As serious as he is, though, there’s a streak of very recognisably Marvel humour laced through the gunplay and gnarly, bloody explosions. (Really, Blade is a film which takes great delight in bursting people with the most disgusting practical effects possible. The bit where fallen vampire kingpin Dragonetti is forced to look into the sunrise and is flayed apart by it is, for me, on a par with the melting Nazis in Raiders Of The Lost Ark.)  Deacon’s henchman Quinn is a prime example. Through successive fights with Blade, he keeps losing bits of his body – “Look what he did! He took my hand again!” – and later gets giddy at the idea of becoming an eternal blood deity. “I’m gonna be a naughty vampire god!” he giggles.

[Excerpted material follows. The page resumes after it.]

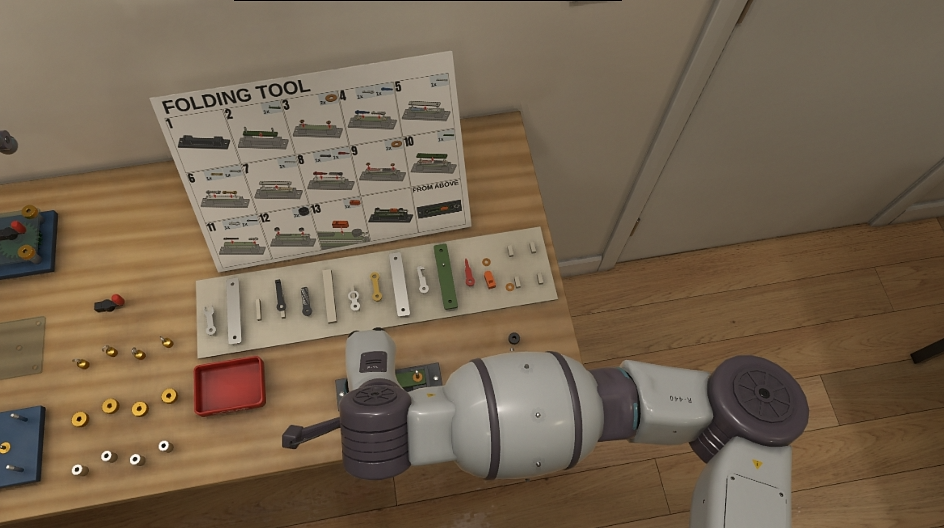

Blade gets the very best lines though. At a time when DC’s Batman Forever had Arnold Schwarzenegger’s Mr Freeze clunking through groansome one-liners (“Ice to see you!” etc), Snipes’ Blade dealt in genuinely cold kiss-offs with a slightly surreal twist. He saves his finest work for the final showdown with Deacon Frost: “Some motherfuckers are always trying to ice-skate uphill,” he says, before launching half a dozen needles into the villain’s face. Naturally, Deacon goes all Violet Beauregard before exploding in quite spectacular fashion.

There are some aspects of Blade which remains deeply, unmistakably ‘90s. Deacon, the new-school vampire who wants to shake apart the detente between the aristocratic older vampires and the human world, is the kind of villain who could only really have made sense in 1998. He listens to drum and bass in a library – because he simply does not give a damn – with a style roughly summed up as, ‘Brian Molko from Placebo, but wearing a leather blazer’. The dominance of house music and rave culture as a shorthand for depravity seems quaint these days too.

Blade

But there are so many parts of Blade which are ahead of their time too. Even though the film is less explicit in its exploration of race than Marvel’s later efforts in Black Panther, there’s still huge power in building a franchise around a Black superhero. The film works that angle subtly, but it’s easy to read between the lines. Blade warns Jenson, for instance, that they can’t trust the police because they’re part of a system rigged against them: “They own the police – you have to understand, they’re everywhere.”

Nobody exactly forgot about Blade in the quarter-century since his first outing. But it feels right that now we’ve seen the world which he raced towards, sword drawn and wraparound shades firmly clamped to his face, this lethal but wounded daywalker should get his day in the sun.